Higher Accuracy of Spam Mail Prediction using Decision Tree Algorithm Comparing with Random Forest Algorithm

Putta Charan ,P.Sriramya
Keywords: Classifier, Filtering, Innovative Spam Prediction, Decision Tree Algorithm, Machine learning, Random Forest Algorithm. ,

Abstract

Aim: To make an Innovative Spam Prediction of spam emails using Machine learning modeling techniques and to evaluate their performance. Materials and Methods: The initiative's main goal is to collect samples from two different groups. The Decision Tree Algorithm belongs to Group-1, whereas the Random Forest Algorithm belongs to Group-2. Both Algorithms will use the same set of sample sizes. The G-Power in the test set will be at 80%. Result: Data is trained in the given model so that Machine learning can function effectively. Emails are used as inputs after the Random Forest Algorithm is applied, which gives us a probabilistic index and determines if the email is spam or not.

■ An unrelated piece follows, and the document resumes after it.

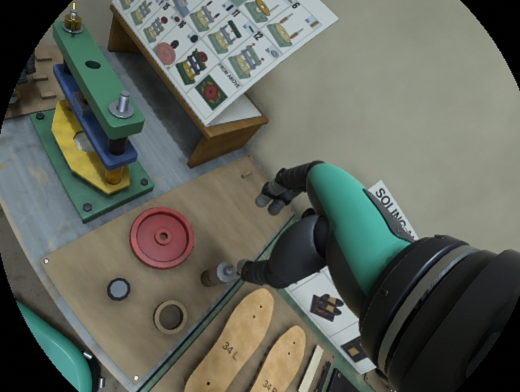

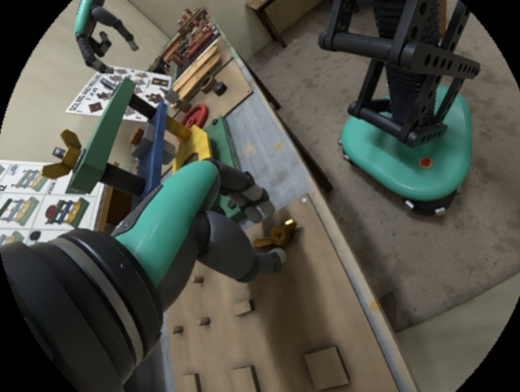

The Decision Tree Algorithm outperforms the Random Forest Algorithm, and our hypothesis is significant with a significance value of 0.008.Conclusion:  These results were achieved through machine learning models such as Random Forest Algorithm, and Decision Tree Algorithms. In this paper, we have demonstrated that for the spam filtering method the most efficient algorithms are the Decision Tree Algorithm and Random Forest Algorithm given as they have the highest level of accuracy.